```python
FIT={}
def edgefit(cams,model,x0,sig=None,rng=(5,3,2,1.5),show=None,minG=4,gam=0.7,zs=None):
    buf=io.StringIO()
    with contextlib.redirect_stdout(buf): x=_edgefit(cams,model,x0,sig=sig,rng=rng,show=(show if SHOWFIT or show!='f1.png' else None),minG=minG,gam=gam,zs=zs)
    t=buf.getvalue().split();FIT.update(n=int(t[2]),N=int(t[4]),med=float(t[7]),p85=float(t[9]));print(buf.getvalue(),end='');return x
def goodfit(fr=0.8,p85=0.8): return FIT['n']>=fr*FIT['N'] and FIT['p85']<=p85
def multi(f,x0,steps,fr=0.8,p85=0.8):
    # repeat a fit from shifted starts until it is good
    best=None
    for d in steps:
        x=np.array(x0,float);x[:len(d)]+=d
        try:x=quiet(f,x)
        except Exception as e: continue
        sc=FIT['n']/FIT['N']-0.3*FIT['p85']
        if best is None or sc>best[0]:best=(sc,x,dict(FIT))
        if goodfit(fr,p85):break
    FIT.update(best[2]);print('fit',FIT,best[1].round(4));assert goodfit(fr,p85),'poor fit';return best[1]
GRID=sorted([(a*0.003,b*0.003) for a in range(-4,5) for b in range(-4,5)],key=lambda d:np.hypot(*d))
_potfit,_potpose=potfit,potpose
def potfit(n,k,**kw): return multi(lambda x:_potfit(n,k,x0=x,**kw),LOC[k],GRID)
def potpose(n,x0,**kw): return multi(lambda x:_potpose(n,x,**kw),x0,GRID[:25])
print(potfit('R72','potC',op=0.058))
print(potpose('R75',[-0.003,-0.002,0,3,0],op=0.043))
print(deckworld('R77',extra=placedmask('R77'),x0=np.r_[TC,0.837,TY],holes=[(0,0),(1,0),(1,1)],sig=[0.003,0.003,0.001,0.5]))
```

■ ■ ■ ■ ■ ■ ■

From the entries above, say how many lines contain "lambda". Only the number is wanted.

3